Factory worker facing shutdown alert amid rising raw material costs and exploding cost charts

The Domino Effect: From Factory to Pharmacy Shelf

When a manufacturer stops making a drug, it doesn’t just disappear. It triggers a chain reaction:

  1. One plant shuts down production of metformin.
  2. Two other manufacturers can’t ramp up fast enough-they’re already at 95% capacity.
  3. Pharmacies run out. Patients get switched to more expensive brand-name versions-or go without.
  4. Hospitals scramble to find alternatives, sometimes using less effective or riskier drugs.
  5. Insurance companies pay more. Patients pay more. Everyone loses.

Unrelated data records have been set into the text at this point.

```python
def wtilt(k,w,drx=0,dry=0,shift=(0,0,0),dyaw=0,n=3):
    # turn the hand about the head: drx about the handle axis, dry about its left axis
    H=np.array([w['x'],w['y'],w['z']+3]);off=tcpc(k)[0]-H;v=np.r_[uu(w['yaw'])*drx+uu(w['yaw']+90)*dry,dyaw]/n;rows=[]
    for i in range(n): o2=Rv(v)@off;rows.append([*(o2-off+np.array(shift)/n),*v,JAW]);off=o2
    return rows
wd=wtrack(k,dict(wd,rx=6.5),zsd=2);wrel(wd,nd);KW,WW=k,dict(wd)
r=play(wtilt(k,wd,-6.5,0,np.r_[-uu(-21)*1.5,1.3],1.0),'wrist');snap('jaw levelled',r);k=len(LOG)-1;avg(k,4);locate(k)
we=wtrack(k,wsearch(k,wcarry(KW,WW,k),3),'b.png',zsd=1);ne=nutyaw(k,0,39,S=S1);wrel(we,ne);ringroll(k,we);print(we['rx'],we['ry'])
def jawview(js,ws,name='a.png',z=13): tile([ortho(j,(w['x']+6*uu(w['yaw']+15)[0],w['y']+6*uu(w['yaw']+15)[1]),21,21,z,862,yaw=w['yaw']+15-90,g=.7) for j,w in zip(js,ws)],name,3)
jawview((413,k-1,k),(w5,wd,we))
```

And it’s not just about availability. Quality suffers too. When manufacturers cut corners to save money, they risk FDA warnings. In 2024, the FDA issued 42 warning letters to generic drug makers for contamination, poor recordkeeping, or unapproved manufacturing changes. Many of these were linked to cost pressures. One company in Pennsylvania reduced its quality control staff by 40% to stay profitable. A year later, they had to recall 300,000 bottles of levothyroxine.

What’s Being Done? (And Why It’s Not Enough)

There are solutions-but they’re slow, expensive, and hard to scale.

Dual-sourcing: More manufacturers are trying to get APIs from multiple countries. In 2023, only 29% did this. Now, it’s 53%. But finding reliable suppliers outside India and China is tough. Vietnam and Mexico don’t have the scale yet. And building new facilities takes 3-5 years and $100 million.

Government stockpiles: The Strategic National Stockpile has started buying bulk quantities of critical generics. But it’s reactive, not preventive. They buy when a shortage is already happening-not before.

Pricing reform: Some lawmakers are pushing for minimum profit margins on essential generics. But that’s politically risky. Pharma lobbyists fight hard against anything that looks like price controls-even if it’s just to keep drugs available.

Meanwhile, companies that are surviving are using technology. One Ohio-based maker of IV fluids implemented dynamic pricing software that adjusts bids based on real-time input costs and competitor pricing. They cut margin erosion from 9% to 2% in 14 months. But only 31% of small generic manufacturers have the budget for tools like that.

Domino effect from closed factory to patient holding empty insulin vial

The Bigger Picture: A Broken System

This isn’t just a supply chain problem. It’s a market design problem.

The U.S. system rewards the cheapest drug, not the most reliable one. We’ve outsourced manufacturing to countries with lower labor costs, but we didn’t build resilience into the system. We assumed global supply chains were permanent. They’re not.

Climate events, geopolitical conflicts, and trade wars have exposed how fragile this setup is. A single port strike in Mumbai or a new export tax in China can ripple across American hospitals.

And the worst part? The people who suffer most aren’t CEOs or investors. They’re the diabetic who can’t get insulin. The cancer patient whose chemo is delayed. The elderly person whose blood pressure pill is replaced with one that causes dizziness.

What Comes Next?

The good news? Awareness is growing. The FDA is publishing more real-time shortage data. Congress is holding hearings. Some states are starting to require pharmacies to notify patients when a generic is unavailable.

The bad news? Without a fundamental shift in how we value generic drugs-how we pay for them, who produces them, and what risks we’re willing to accept-shortages will keep getting worse.

Manufacturers aren’t villains. They’re trapped in a system that demands low prices but won’t pay for the stability those prices require. Until we fix that, the shelves will stay empty-and patients will keep paying the price.